The scheme will provide a substantial increase in funding for the delivery of new affordable homes, with £27.3bn to be allocated outside London over the 10 years 2026-2036. The two key priorities will be to support an increase in housebuilding and to deliver 60% of homes as Social Rent. This level of funding and tenure mix means the scheme is expected to contribute around 300,000 homes over its lifetime.
Homes England’s new Social and Affordable Homes Programme (SAHP) will aim to deliver homes quickly and at scale.
Understanding which sites and which partners can facilitate that speed of delivery will be crucial for Housing Associations (HAs) who are looking to make the most of this funding opportunity.
Speed is of the essence for March 2029 deadline
The SAHP places specific emphasis on funding sites which can deliver completed homes by March 2029 and count towards the government’s 1.5m homes target. HAs bidding for funding through either the strategic partnerships or continuous market engagement (CME) routes are likely to be at an advantage if they can demonstrate that they can move at speed.

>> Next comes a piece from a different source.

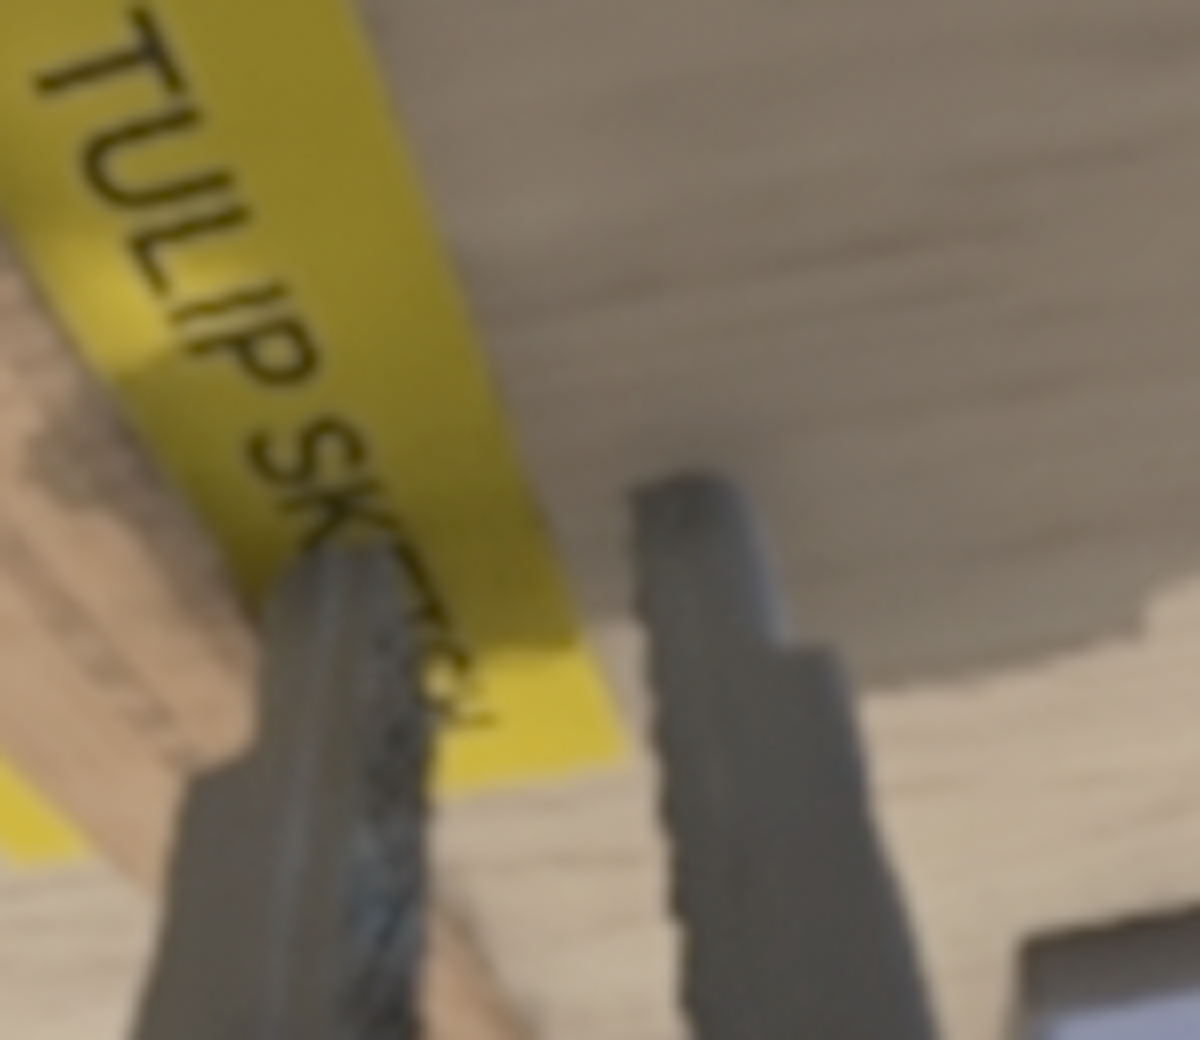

This means finding sites which can progress swiftly and partners who can deliver quickly. Most sites which will provide completed homes by this date are already in the planning system. Our analysis of Glenigan data since 2017 suggests that sites of 100-200 units take an average of 6.3 years to progress from outline application to completion, limiting the scope for sites in the longer-term pipeline to complete before the initial March 2029 deadline.
We have identified just over 14,000 sites of 20+ homes nationally which have at least submitted an outline planning application, containing approximately 2.95m homes. The data allows us to break this down to a site-by-site level looking at the size and type of sites coming forward within local markets.

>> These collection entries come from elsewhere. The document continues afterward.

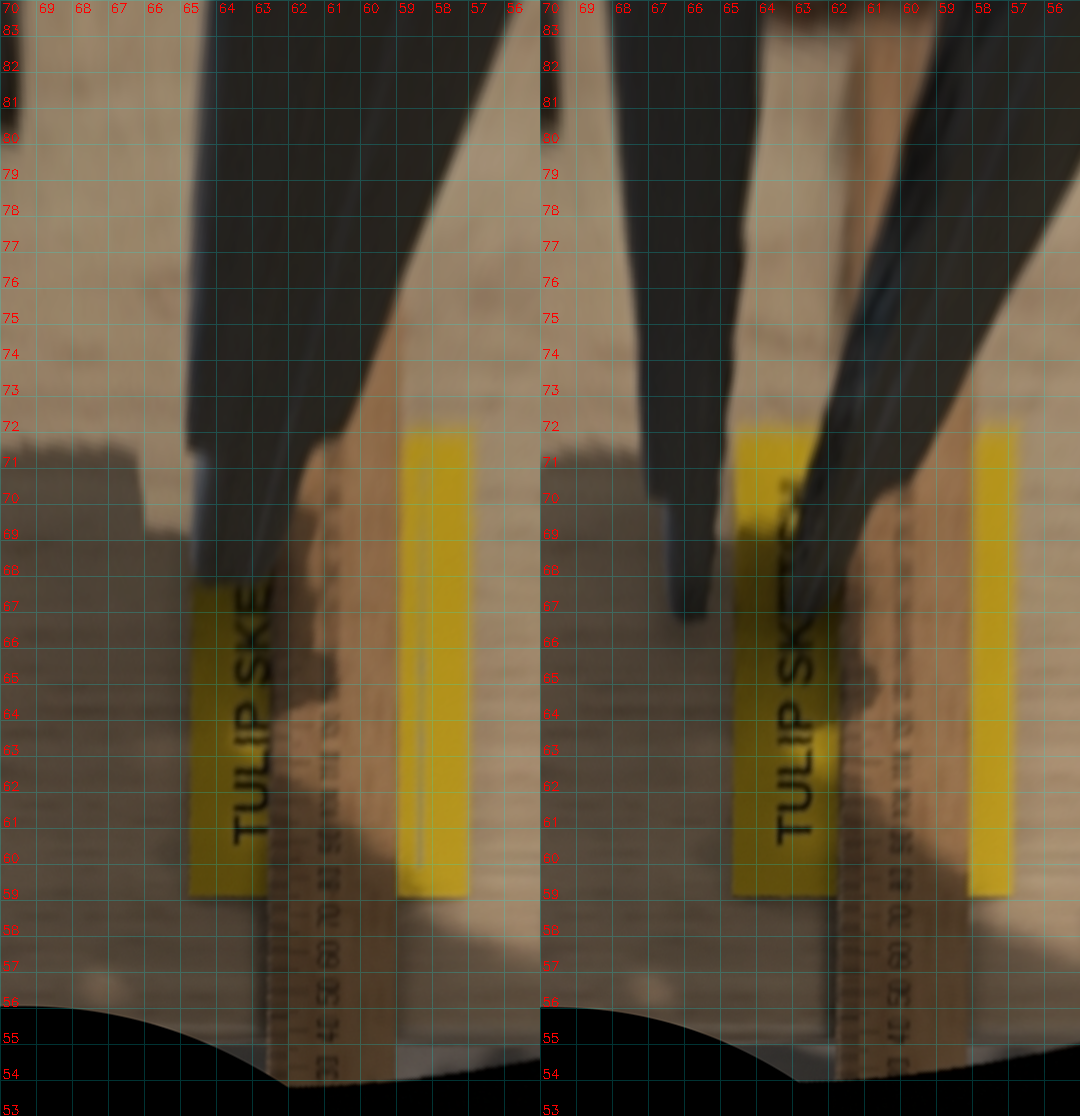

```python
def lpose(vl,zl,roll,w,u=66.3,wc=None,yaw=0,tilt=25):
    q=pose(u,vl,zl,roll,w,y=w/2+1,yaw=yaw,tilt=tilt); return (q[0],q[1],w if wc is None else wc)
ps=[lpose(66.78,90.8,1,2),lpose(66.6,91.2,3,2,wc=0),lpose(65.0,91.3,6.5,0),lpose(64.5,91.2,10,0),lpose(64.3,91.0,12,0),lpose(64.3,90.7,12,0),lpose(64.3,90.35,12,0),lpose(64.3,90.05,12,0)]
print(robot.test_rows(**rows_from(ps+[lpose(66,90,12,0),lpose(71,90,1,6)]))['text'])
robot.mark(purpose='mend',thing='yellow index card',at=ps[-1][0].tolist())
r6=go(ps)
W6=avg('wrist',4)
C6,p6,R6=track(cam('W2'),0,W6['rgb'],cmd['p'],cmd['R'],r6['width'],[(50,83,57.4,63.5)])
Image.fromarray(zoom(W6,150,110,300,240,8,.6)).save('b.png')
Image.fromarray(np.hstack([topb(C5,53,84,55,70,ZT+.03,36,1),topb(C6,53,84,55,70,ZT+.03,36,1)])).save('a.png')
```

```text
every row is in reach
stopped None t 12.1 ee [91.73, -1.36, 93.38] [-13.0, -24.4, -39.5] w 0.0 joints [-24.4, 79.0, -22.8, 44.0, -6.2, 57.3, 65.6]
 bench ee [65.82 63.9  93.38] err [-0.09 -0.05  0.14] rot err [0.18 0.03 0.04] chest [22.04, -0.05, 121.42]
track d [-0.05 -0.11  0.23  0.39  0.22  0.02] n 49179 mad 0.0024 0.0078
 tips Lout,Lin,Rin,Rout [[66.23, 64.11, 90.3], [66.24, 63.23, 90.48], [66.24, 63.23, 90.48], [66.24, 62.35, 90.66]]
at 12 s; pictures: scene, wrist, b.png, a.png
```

Understanding who controls the land
Accessing near-term development opportunities will also depend on who controls the land. Sites which are further through the planning process are more likely to be in the hands of parties who will look to develop themselves – 66% of units with full permission are controlled by developers or HAs. In these cases, partnership arrangements would be the most likely way for HAs to access land. Given the challenges around viability in development, slowing sales rates in the private market, and the funding opportunity available to HAs, a partnership route looks increasingly attractive to both HAs and private developers. Understanding who the key private developers are that own sites in the local pipeline will be crucial for HAs looking to build partner relationships.
Looking further into the future pipeline, just 47% of units at outline permission are owned by parties likely to develop, leaving 390,000 units at this stage (and 800,000 units overall) owned by land promoters, investors, public sector bodies and other parties who are likely to sell the site to a developer. HAs may be able to bid for these sites, but will be competing in a relatively constrained land market. Many housebuilders will be looking for smaller sites (50-150 homes) that can deliver in a relatively short time frame to boost their outlet numbers while sales rates remain constrained, but this type of site is in short supply (see our Land Matters publication here).
Further land opportunities for Housing Associations
While the SAHP will support speedy delivery where possible, the final deadline to start homes under the programme is the end of March 2036, giving a full decade for sites which aren’t currently in the planning system to be promoted and to deliver. This opens up another host of land opportunities for HAs – our analysis of Landstack data suggests there are 1.71m homes on adopted allocations and 1.94m homes on draft allocations nationally which are yet to enter the planning application process. Again, we can look at the pipeline of allocated land, and the size and number of sites coming forward, at a local level.
Over this longer term, the housing market fundamentals and the robustness of future demand will be important considerations for HAs in choosing where to build homes. But given the speed of the planning and development process, HAs will soon need to have an eye to their longer-term pipeline to ensure they can secure sites efficiently and maximise the value of having a longer-term funding settlement instead of the usual five-year cycle.
With bids for strategic partnership funding set to open in February 2026 and CME funding soon to become available, HAs should be thinking now about where and how they want to engage with development over the next decade.